Catalog Items only exist for a few reasons:

- collect the right info so we can...

- launch the right workflow

- which (at minimum) automates task order and approval triggers

But Catalog is a *high friction* experience.   If most had their way, we'd be working on single task classes with child records and categorization fields to enable reporting.   The idea that Tasks have different classes creates one very important problem:

WHERE DOES A TICKET START?

Despite the existence of the New Call plugin, in most cases tickets start their existence as Incidents.   OOB SN even believes this, as it assumes incoming email gets turned into Incidents.   Nearly everyone accepts this as gospel.     Why is that bad?   Because...

WE NEED THE WORKFLOW TO LAUNCH!!

Because it invalidates why we have workflow in the first place.   Someone emails the servicedesk saying "please onboard Joe Shmoe".   Great, now you have an Incident that really should be a 12 task workflow under a RITM.   ServiceNow understands this issue, and gave us this handy little guy...

CreateRequest.png

which takes you to the catalog.... lets you pick a Catalog Item, and relates the ensuing request to the Incident starting point.

Catalog.pngOrder.png

Associate.png

BUT...

This assumes one knows there's a catalog item that should have been the starting point.   The more successful you are with ServiceNow and ServiceManagement, the more parties will have Catalog Items, which reduces likelyhood anyone will know the totality of the Catalog.   ServiceNow knows this, which is why they...

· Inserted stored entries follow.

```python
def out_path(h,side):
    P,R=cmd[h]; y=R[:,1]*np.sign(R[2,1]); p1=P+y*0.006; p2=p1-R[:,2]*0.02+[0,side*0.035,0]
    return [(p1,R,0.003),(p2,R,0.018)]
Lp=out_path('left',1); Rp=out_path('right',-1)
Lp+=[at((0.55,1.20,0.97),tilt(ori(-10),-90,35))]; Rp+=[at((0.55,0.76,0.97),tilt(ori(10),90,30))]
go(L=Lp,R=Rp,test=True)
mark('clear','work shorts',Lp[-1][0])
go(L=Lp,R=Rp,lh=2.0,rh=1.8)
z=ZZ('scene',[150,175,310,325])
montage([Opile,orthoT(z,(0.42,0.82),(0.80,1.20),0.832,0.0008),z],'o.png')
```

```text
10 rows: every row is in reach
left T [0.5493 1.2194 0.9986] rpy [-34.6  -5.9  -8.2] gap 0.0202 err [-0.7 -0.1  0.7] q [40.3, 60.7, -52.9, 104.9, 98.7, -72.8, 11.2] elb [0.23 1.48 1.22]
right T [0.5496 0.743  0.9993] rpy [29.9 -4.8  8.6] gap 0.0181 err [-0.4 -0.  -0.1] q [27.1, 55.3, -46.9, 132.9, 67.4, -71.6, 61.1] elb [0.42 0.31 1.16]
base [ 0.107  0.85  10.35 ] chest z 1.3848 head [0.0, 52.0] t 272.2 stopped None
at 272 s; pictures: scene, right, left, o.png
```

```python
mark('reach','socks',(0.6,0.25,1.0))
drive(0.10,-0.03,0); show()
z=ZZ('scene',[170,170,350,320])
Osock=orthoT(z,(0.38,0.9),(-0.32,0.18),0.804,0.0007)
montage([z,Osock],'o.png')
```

INTRODUCED CONTEXTUAL SEARCH

For whatever reason we have an Incident that represents "Order me Microsoft Access".   Through the miracle of mike.malcangio's awesome Contextual Search, we see right away that this should have been a gosh darn request all along!  
ContextualSearch.png

So we'll just order that and it will associate with the Incident.   Right?

WRONG

Contextual Search will not behave like that handy Create Request we already explored.   Furthermore, we have no access to the Order button featured in Contextual Search.   The only way we can leverage the info Contextual Search has provided us is to...
1)   Use the Contextual Search "Order" button, then manually go back to the Incident (if we remember it) and close it out.
2)   Use the UI Action "Create Request", then manually search for the Access catalog item we now know exists.
Both features provide exactly 1/2 of a thoroughly awesome solution that can convert a call center into a genuine Workflow Launch center.

WHAT WE NEED TO HAPPEN

- Admin/developer level access to the Contextual Search "Order" button so we can rig it to behave like the Create Request UI Action.
OR
- The Order button on Contextual Search must link the ensuing record output to the Incident (or whatever other record we're on) that pre-exists.

It would also help if
- the "relating to incident' was handled via some other field than parent.   The Create Request UI action assumes we use Request (bad idea!), and further assumes that the catalog item in question generates requests in the first place (worse idea!).
Another strategy would be to include a basic Shell task type in all Service Management solutions.   This counts as a task but can essentially be transformed into other single layer task types (incident, problem, change) or be a holder for launching workflow (much like Request is today, but this would be after the fact).   That makes the ingestion of email a WAY simpler experience because its creating fair game task types I can convert or launch workflow from.   Easy peasy (not to mention saving time and confusion!)